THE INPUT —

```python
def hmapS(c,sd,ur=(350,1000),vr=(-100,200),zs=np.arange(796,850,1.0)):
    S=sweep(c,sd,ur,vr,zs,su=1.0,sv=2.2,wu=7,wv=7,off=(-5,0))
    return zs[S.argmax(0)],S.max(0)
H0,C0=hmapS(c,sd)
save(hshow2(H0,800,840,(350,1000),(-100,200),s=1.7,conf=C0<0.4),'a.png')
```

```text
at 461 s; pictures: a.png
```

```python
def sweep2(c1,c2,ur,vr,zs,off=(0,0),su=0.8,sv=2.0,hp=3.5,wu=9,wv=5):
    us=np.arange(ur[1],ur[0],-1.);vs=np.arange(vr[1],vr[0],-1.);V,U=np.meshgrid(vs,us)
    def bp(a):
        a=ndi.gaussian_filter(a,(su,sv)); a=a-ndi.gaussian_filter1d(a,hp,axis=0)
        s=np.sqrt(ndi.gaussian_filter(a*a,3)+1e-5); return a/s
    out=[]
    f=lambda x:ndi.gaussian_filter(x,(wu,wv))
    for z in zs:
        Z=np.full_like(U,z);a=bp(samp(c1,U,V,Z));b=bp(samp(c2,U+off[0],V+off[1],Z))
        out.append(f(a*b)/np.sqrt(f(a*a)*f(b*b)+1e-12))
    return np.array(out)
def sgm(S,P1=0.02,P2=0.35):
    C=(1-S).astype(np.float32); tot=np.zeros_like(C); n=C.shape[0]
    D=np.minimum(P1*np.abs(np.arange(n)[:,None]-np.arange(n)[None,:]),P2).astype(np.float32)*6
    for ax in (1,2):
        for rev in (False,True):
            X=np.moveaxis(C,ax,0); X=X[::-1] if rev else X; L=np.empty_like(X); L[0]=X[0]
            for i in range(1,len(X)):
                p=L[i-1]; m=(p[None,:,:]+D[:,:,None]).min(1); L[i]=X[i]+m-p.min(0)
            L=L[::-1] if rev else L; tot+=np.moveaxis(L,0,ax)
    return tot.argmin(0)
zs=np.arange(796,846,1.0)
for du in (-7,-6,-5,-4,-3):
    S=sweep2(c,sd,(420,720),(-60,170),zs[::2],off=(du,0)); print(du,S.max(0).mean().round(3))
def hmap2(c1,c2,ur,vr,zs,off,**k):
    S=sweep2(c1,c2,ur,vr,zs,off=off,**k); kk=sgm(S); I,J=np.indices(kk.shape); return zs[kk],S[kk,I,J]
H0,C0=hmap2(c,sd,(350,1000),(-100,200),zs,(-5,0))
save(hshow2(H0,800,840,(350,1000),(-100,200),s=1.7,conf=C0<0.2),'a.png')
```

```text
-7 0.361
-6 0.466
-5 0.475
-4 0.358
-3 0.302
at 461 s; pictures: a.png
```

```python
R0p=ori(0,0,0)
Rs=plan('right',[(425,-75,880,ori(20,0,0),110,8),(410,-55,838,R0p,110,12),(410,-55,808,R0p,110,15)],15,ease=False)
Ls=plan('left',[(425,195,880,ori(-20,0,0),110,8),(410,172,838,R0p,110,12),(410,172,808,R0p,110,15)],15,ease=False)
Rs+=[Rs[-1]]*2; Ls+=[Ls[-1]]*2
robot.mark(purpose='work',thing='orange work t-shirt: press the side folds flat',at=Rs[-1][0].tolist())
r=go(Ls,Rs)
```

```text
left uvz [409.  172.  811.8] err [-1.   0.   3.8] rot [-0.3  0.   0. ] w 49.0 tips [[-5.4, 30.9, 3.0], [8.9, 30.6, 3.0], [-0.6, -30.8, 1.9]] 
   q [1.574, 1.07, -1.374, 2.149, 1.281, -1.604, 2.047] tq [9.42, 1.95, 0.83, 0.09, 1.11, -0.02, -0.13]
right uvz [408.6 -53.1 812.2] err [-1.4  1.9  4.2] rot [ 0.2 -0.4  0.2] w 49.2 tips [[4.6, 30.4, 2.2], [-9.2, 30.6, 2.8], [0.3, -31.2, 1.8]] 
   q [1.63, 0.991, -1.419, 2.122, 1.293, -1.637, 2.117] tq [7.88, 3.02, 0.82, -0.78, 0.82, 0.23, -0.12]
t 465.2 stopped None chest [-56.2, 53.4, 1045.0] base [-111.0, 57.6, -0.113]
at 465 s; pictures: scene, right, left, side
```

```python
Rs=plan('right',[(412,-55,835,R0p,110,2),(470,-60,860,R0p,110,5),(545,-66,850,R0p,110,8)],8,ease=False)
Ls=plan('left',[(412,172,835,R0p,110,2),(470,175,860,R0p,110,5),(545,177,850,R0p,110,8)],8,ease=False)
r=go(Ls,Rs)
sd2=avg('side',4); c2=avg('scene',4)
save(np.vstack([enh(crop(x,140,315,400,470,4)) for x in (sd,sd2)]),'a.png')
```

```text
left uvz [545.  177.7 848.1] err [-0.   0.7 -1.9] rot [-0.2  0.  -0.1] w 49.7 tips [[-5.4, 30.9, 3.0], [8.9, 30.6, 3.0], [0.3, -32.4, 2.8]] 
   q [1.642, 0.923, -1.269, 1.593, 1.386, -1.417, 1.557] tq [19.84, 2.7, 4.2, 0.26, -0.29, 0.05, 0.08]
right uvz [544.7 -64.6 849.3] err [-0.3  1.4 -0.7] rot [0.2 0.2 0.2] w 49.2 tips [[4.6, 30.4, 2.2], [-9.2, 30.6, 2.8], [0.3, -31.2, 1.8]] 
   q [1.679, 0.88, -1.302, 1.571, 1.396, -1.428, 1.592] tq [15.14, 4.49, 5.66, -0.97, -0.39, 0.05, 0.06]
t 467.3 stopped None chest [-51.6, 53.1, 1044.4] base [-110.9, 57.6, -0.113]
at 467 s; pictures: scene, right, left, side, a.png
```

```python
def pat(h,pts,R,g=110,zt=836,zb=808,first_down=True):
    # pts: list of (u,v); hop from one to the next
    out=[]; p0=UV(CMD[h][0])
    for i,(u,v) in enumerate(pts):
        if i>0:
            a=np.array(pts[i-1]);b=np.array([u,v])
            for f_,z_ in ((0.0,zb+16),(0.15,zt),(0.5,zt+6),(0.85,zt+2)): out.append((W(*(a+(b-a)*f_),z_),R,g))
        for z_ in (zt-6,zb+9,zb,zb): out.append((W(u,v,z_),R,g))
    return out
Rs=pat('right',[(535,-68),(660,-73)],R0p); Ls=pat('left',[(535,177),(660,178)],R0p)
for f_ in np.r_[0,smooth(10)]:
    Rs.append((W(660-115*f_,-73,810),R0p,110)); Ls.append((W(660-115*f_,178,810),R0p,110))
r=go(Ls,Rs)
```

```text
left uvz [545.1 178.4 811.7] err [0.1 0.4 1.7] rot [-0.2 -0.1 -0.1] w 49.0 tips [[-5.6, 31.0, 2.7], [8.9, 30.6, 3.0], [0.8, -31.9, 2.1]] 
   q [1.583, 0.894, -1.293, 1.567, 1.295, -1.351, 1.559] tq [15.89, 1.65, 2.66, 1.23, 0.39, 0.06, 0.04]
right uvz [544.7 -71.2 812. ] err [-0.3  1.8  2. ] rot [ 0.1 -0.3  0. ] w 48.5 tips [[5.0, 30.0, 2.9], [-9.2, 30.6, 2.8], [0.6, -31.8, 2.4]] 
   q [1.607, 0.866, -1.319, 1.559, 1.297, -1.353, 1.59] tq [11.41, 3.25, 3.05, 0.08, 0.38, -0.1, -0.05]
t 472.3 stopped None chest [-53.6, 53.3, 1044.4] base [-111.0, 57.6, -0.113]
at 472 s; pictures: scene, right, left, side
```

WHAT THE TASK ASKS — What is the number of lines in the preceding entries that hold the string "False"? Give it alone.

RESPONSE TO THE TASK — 5